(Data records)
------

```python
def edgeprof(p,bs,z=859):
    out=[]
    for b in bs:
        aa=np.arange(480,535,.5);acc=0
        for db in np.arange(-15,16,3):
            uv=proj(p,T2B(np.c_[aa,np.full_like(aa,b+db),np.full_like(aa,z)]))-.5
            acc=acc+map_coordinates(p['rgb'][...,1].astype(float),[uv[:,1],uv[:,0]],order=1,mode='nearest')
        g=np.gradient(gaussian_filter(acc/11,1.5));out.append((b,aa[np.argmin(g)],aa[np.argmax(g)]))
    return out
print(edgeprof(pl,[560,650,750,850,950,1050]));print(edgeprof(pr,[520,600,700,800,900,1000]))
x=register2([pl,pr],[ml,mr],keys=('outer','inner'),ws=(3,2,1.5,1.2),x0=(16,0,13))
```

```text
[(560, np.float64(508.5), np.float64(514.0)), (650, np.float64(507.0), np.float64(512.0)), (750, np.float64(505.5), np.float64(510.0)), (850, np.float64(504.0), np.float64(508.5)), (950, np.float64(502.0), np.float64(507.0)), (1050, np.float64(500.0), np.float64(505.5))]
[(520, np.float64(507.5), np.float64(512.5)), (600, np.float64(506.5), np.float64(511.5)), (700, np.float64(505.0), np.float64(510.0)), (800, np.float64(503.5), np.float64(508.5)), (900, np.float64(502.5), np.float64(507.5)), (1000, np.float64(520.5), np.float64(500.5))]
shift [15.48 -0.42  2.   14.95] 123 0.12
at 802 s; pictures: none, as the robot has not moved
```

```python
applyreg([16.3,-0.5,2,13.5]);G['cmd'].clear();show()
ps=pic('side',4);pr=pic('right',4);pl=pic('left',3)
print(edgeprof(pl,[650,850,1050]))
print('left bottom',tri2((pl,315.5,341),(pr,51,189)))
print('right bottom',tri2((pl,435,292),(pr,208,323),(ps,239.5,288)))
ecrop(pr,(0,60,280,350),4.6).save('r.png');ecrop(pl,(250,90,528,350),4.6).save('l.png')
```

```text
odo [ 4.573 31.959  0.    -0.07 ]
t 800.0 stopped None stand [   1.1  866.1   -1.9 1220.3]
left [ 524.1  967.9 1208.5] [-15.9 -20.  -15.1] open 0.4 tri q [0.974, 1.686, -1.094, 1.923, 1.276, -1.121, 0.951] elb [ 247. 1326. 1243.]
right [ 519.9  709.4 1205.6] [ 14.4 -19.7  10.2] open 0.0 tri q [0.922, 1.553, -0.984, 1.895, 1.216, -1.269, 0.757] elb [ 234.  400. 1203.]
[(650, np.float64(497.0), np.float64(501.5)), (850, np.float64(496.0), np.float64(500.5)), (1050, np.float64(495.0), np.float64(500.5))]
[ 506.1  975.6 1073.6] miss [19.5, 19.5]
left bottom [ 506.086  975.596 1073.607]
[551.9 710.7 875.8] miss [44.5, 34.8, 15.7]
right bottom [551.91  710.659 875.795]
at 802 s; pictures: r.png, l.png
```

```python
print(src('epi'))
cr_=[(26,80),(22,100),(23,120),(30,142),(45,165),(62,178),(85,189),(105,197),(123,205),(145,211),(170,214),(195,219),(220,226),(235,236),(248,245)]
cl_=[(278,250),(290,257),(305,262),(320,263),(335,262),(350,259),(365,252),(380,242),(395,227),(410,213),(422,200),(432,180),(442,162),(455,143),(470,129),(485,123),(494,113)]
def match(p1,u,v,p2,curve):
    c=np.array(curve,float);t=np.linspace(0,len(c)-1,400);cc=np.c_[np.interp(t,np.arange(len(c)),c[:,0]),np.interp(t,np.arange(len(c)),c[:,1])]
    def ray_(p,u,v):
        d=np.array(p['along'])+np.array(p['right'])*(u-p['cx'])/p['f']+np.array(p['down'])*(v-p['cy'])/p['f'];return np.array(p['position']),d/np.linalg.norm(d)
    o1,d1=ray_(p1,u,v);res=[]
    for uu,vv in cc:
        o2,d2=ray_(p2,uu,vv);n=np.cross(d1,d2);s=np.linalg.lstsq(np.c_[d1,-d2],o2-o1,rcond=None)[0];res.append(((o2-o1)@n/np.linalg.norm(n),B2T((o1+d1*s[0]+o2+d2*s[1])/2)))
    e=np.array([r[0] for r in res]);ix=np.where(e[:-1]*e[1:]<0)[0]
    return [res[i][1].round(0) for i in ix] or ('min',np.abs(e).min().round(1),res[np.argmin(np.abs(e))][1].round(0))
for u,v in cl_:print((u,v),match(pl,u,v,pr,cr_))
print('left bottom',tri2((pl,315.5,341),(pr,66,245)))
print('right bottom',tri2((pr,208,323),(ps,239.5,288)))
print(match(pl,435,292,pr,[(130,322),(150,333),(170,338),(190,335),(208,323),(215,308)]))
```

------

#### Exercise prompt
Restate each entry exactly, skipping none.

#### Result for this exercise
```python
def edgeprof(p,bs,z=859):
    out=[]
    for b in bs:
        aa=np.arange(480,535,.5);acc=0
        for db in np.arange(-15,16,3):
            uv=proj(p,T2B(np.c_[aa,np.full_like(aa,b+db),np.full_like(aa,z)]))-.5
            acc=acc+map_coordinates(p['rgb'][...,1].astype(float),[uv[:,1],uv[:,0]],order=1,mode='nearest')
        g=np.gradient(gaussian_filter(acc/11,1.5));out.append((b,aa[np.argmin(g)],aa[np.argmax(g)]))
    return out
print(edgeprof(pl,[560,650,750,850,950,1050]));print(edgeprof(pr,[520,600,700,800,900,1000]))
x=register2([pl,pr],[ml,mr],keys=('outer','inner'),ws=(3,2,1.5,1.2),x0=(16,0,13))
```

```text
[(560, np.float64(508.5), np.float64(514.0)), (650, np.float64(507.0), np.float64(512.0)), (750, np.float64(505.5), np.float64(510.0)), (850, np.float64(504.0), np.float64(508.5)), (950, np.float64(502.0), np.float64(507.0)), (1050, np.float64(500.0), np.float64(505.5))]
[(520, np.float64(507.5), np.float64(512.5)), (600, np.float64(506.5), np.float64(511.5)), (700, np.float64(505.0), np.float64(510.0)), (800, np.float64(503.5), np.float64(508.5)), (900, np.float64(502.5), np.float64(507.5)), (1000, np.float64(520.5), np.float64(500.5))]
shift [15.48 -0.42  2.   14.95] 123 0.12
at 802 s; pictures: none, as the robot has not moved
```

```python
applyreg([16.3,-0.5,2,13.5]);G['cmd'].clear();show()
ps=pic('side',4);pr=pic('right',4);pl=pic('left',3)
print(edgeprof(pl,[650,850,1050]))
print('left bottom',tri2((pl,315.5,341),(pr,51,189)))
print('right bottom',tri2((pl,435,292),(pr,208,323),(ps,239.5,288)))
ecrop(pr,(0,60,280,350),4.6).save('r.png');ecrop(pl,(250,90,528,350),4.6).save('l.png')
```

```text
odo [ 4.573 31.959  0.    -0.07 ]
t 800.0 stopped None stand [   1.1  866.1   -1.9 1220.3]
left [ 524.1  967.9 1208.5] [-15.9 -20.  -15.1] open 0.4 tri q [0.974, 1.686, -1.094, 1.923, 1.276, -1.121, 0.951] elb [ 247. 1326. 1243.]
right [ 519.9  709.4 1205.6] [ 14.4 -19.7  10.2] open 0.0 tri q [0.922, 1.553, -0.984, 1.895, 1.216, -1.269, 0.757] elb [ 234.  400. 1203.]
[(650, np.float64(497.0), np.float64(501.5)), (850, np.float64(496.0), np.float64(500.5)), (1050, np.float64(495.0), np.float64(500.5))]
[ 506.1  975.6 1073.6] miss [19.5, 19.5]
left bottom [ 506.086  975.596 1073.607]
[551.9 710.7 875.8] miss [44.5, 34.8, 15.7]
right bottom [551.91  710.659 875.795]
at 802 s; pictures: r.png, l.png
```

```python
print(src('epi'))
cr_=[(26,80),(22,100),(23,120),(30,142),(45,165),(62,178),(85,189),(105,197),(123,205),(145,211),(170,214),(195,219),(220,226),(235,236),(248,245)]
cl_=[(278,250),(290,257),(305,262),(320,263),(335,262),(350,259),(365,252),(380,242),(395,227),(410,213),(422,200),(432,180),(442,162),(455,143),(470,129),(485,123),(494,113)]
def match(p1,u,v,p2,curve):
    c=np.array(curve,float);t=np.linspace(0,len(c)-1,400);cc=np.c_[np.interp(t,np.arange(len(c)),c[:,0]),np.interp(t,np.arange(len(c)),c[:,1])]
    def ray_(p,u,v):
        d=np.array(p['along'])+np.array(p['right'])*(u-p['cx'])/p['f']+np.array(p['down'])*(v-p['cy'])/p['f'];return np.array(p['position']),d/np.linalg.norm(d)
    o1,d1=ray_(p1,u,v);res=[]
    for uu,vv in cc:
        o2,d2=ray_(p2,uu,vv);n=np.cross(d1,d2);s=np.linalg.lstsq(np.c_[d1,-d2],o2-o1,rcond=None)[0];res.append(((o2-o1)@n/np.linalg.norm(n),B2T((o1+d1*s[0]+o2+d2*s[1])/2)))
    e=np.array([r[0] for r in res]);ix=np.where(e[:-1]*e[1:]<0)[0]
    return [res[i][1].round(0) for i in ix] or ('min',np.abs(e).min().round(1),res[np.argmin(np.abs(e))][1].round(0))
for u,v in cl_:print((u,v),match(pl,u,v,pr,cr_))
print('left bottom',tri2((pl,315.5,341),(pr,66,245)))
print('right bottom',tri2((pr,208,323),(ps,239.5,288)))
print(match(pl,435,292,pr,[(130,322),(150,333),(170,338),(190,335),(208,323),(215,308)]))
```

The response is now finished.